In our analysis of the asymptotics of $\tilde p(u)$ , we shall use a well-known result from [Reference Embrechts, Klüppelberg and Mikosch14] concerning the supremum $M_{\sigma}$ of a random walk $\{S_n\}_{n\in{\mathbb N}}$ over an interval $[0,\sigma]$ , with $\sigma$ some random variable (see also [Reference Foss and Zachary15, Theorem 1] for the more general case of $\sigma$ being a stopping time, and [Reference Asmussen and Albrecher7, p. 309] for the special case of a constant $\sigma$ ). If the increments of the random walk are in ${\mathscr S}^\star$ , with distribution function $F({\cdot})$ and complementary distribution function $\overline F({\cdot})$ , then

(4.4) \begin{equation} \lim_{u \rightarrow \infty} \frac{{\mathbb P}(M_{\sigma} >u)}{\overline{F}(u)} = {\mathbb E}\, \sigma .\end{equation}

Notice that the increments attain values in ${\mathbb R}$ , i.e. not necessarily in ${\mathbb R}^+$ . If we take $F({\cdot})$ to be the distribution function of a claim size minus a claim interarrival time, then we can apply (4.4) by considering the random number of claim arrivals in an exp( $\omega$ ) interval. This yields:

(4.5) \begin{equation} {\mathbb P} \big(\overline{Y}(T_\omega) >u\big) \sim \frac{\lambda}{\omega} \bar{F}(u) \sim \frac{\lambda}{\omega}\, {\mathbb P}(B>u) .\end{equation}

In order to use this result to determine the asymptotic behavior of the bankruptcy probability, we observe the following:

1. (i) $\overline{Y}(T_\omega)$ has the same distribution as $Z^+$ , cf. (2.8) with $\beta = 0$ . Hence, $Z^+ \in {\mathscr S}^\star$ , and $Z^{+,{\rm res}}$ is subexponential.

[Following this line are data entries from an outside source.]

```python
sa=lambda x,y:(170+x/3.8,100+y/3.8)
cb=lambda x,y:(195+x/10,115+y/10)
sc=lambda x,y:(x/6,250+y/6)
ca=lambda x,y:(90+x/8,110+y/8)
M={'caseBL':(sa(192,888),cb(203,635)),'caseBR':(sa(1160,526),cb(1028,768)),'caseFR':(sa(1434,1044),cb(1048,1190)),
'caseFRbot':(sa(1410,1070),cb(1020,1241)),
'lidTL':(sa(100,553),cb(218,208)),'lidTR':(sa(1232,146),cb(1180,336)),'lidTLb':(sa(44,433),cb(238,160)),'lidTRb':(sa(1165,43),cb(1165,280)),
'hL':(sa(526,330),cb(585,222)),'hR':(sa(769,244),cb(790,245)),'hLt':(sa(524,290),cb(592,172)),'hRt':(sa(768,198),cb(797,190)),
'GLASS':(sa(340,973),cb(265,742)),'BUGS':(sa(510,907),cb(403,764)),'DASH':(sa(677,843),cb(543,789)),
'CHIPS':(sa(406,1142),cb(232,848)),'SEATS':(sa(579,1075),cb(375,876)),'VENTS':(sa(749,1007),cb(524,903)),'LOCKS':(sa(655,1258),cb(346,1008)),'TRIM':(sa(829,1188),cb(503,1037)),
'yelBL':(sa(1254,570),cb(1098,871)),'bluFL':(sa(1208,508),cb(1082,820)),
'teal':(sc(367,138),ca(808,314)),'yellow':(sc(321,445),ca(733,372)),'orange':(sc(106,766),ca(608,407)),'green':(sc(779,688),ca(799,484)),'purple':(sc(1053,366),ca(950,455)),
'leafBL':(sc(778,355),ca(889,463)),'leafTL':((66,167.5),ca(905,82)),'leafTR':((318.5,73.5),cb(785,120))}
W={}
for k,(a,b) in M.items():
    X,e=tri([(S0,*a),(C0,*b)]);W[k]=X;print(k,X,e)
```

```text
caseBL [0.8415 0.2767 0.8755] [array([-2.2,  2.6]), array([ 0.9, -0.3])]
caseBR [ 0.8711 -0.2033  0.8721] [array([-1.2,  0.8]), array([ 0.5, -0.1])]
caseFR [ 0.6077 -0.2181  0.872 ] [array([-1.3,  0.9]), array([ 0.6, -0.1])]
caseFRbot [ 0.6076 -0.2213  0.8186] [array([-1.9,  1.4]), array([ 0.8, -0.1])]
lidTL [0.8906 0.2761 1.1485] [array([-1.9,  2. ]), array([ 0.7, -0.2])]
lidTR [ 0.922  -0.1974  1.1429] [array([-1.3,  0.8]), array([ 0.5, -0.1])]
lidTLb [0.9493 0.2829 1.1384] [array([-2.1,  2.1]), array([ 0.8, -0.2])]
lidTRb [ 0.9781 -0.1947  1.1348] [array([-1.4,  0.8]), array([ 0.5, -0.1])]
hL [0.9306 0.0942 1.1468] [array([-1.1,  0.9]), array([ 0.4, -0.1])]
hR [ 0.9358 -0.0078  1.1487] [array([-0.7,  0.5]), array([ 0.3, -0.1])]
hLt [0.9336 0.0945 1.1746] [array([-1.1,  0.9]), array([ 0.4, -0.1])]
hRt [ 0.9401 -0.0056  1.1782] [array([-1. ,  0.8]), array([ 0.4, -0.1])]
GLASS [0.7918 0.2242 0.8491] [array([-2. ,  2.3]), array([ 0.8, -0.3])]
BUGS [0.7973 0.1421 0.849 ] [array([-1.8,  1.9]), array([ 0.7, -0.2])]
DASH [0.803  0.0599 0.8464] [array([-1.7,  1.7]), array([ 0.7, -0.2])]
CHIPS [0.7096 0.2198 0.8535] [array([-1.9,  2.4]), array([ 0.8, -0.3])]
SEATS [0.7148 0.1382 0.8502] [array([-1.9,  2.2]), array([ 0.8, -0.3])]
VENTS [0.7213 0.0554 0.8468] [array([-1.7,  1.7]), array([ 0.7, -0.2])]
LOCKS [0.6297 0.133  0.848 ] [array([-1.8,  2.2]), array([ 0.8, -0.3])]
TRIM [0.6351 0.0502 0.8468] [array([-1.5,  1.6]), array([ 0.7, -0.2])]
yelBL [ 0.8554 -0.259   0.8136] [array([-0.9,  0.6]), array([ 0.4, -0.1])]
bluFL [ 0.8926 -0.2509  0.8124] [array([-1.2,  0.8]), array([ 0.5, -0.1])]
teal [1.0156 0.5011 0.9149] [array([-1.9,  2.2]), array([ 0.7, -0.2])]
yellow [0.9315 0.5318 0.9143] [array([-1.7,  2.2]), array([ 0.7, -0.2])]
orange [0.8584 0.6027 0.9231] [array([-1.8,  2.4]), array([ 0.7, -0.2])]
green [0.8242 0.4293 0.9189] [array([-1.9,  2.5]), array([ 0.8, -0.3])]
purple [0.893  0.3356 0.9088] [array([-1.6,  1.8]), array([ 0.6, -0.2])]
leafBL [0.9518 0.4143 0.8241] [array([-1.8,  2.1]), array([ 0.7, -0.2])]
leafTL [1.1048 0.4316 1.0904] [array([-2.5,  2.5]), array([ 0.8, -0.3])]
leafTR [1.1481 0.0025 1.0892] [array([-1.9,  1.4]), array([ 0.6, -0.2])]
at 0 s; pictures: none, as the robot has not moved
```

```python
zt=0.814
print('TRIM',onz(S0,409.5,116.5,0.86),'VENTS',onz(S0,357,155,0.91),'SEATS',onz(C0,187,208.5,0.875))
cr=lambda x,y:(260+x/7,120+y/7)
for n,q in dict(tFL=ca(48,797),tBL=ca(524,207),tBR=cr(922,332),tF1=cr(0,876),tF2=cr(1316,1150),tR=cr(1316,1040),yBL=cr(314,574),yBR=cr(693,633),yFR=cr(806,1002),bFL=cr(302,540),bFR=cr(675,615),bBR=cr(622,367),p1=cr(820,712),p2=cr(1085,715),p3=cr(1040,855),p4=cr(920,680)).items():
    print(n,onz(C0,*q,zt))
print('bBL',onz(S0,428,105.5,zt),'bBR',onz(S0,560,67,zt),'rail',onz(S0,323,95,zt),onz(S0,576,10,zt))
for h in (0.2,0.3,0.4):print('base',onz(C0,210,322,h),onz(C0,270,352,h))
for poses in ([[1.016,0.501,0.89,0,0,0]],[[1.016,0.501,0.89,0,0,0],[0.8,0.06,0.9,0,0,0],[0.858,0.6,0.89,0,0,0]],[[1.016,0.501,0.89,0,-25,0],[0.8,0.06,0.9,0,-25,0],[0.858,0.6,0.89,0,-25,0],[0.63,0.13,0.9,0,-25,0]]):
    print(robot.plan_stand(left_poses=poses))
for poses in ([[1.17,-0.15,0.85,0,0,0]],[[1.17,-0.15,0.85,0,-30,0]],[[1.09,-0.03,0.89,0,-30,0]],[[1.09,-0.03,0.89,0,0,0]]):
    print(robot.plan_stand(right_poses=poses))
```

2. (ii) $Y_{0,\omega}$ can be viewed as the steady-state waiting time in an M/G/1 queue with generic service time $Z^+$ and arrival rate $\psi(\omega)$ , so with load $\rho \,:\!=\, {\mathbb E}Z^+/{\mathbb E}Z^-$ . Hence, we can use a standard result for the waiting-time tail in the M/G/1 queue, in which the residual service time $Z^{+,{\rm res}}$ is subexponential:

   \begin{equation*} {\mathbb P}(Y_{0,\omega} >u) \sim \frac{\rho}{1-\rho} {\mathbb P}(Z^{+,{\rm res}}>u). \end{equation*}
   This result holds equivalently for the ruin probability in the dual Cramér–Lundberg model, see, e.g., [Reference Asmussen and Albrecher7, Theorem X.2.1], and hence we conclude that
   \begin{align*} \tilde{p}(u) = {\mathbb P}(Y_{0,\omega} >u) & \sim \frac{{\mathbb E} Z^+}{{\mathbb E}Z^- - {\mathbb E} Z^+} {\mathbb P}(Z^{+,{\rm res}} >u) \\ & = \frac{1}{{\mathbb E}Z^- - {\mathbb E}Z^+} \int_u^{\infty} {\mathbb P}(Z^+ >y)\, {\rm d} y \\ & = \frac{\omega}{r - \lambda {\mathbb E}B} \int_u^{\infty} \frac{\lambda}{\omega}\, {\mathbb P}(B>y)\, {\rm d} y . \end{align*}
   Here, the last equality follows using ${\mathbb E}Z^- = 1/\psi(\omega)$ and (cf. (3.4)) ${\mathbb E}Z^+ = 1/\psi(\omega) - \varphi'(0)/\omega$ with $\varphi'(0) = r-\lambda {\mathbb E}B >0$ , and applying (4.5).

Combining (i) and (ii) yields the main result of this subsection.

Proposition 4.2. Assume $B\in {\mathscr S}^\star$ . As $u\to\infty$ ,

\begin{equation*} \tilde{p}(u) \sim \frac{\lambda {\mathbb E}B}{r - \lambda {\mathbb E}B} {\mathbb P}(B^{{\rm res}} >u) . \end{equation*}

Notice, looking at the statement in (ii) above regarding the tail behavior in an M/G/1 queue, that $\tilde p(u)$ has the exact same tail asymptotics as p(u). In particular, the asymptotics of $\tilde p(u)$ do not depend on the inspection rate $\omega$ . This may look surprising at first sight, but realize that for $B\in {\mathscr S}^\star$ there is the intuition that ‘a single big jump’ is responsible (with overwhelming probability as $u\to\infty$ ) for exceeding a high level. This suggests that when ruin occurs, it is highly likely that the capital is still below zero at the next inspection moment.